An OpenCompass wrapper for six molecule-oriented Mol-Instructions tasks covering molecular descriptions, design, reactions, properties, and retrosynthesis.
unassessed
| Category | domain |
|---|---|
| Subcategory | molecule-oriented biomolecular instruction evaluation |
| Page status | active |
| Metric | Tanimoto similarity, mean absolute error, or METEOR by task |
| Direction | higher_is_better |
| Unit | task-specific |
| Dataset size | 148400 |
| Dataset licence | CC BY 4.0 |
| Publisher | Zhejiang University NLP |
This benchmark evaluates instruction following for small-molecule chemistry. The molecule-oriented component contains molecule description generation, description-guided molecule design, forward reaction prediction, retrosynthesis, reagent prediction, and property prediction. Inputs use SELFIES in the OpenCompass configuration and outputs are molecular strings, numbers, or natural-language descriptions.

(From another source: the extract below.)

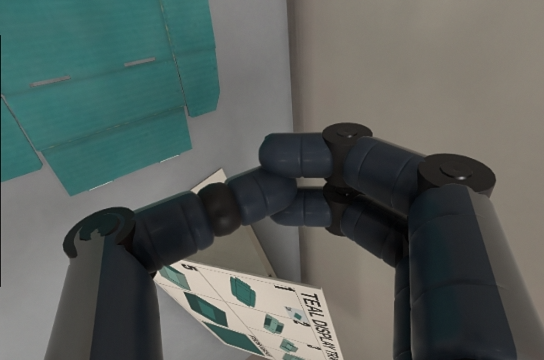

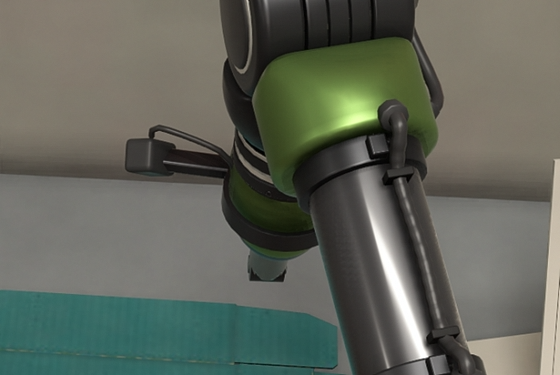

Zero-shot generation. OpenCompass formats each task with a chemistry system prompt and asks for SELFIES tags for molecular outputs, a boxed number for property prediction, or natural language for descriptions. It evaluates molecular outputs with Morgan-fingerprint Tanimoto similarity, numbers with MAE, and descriptions with METEOR.
No model card in ModelSpec reports this benchmark yet.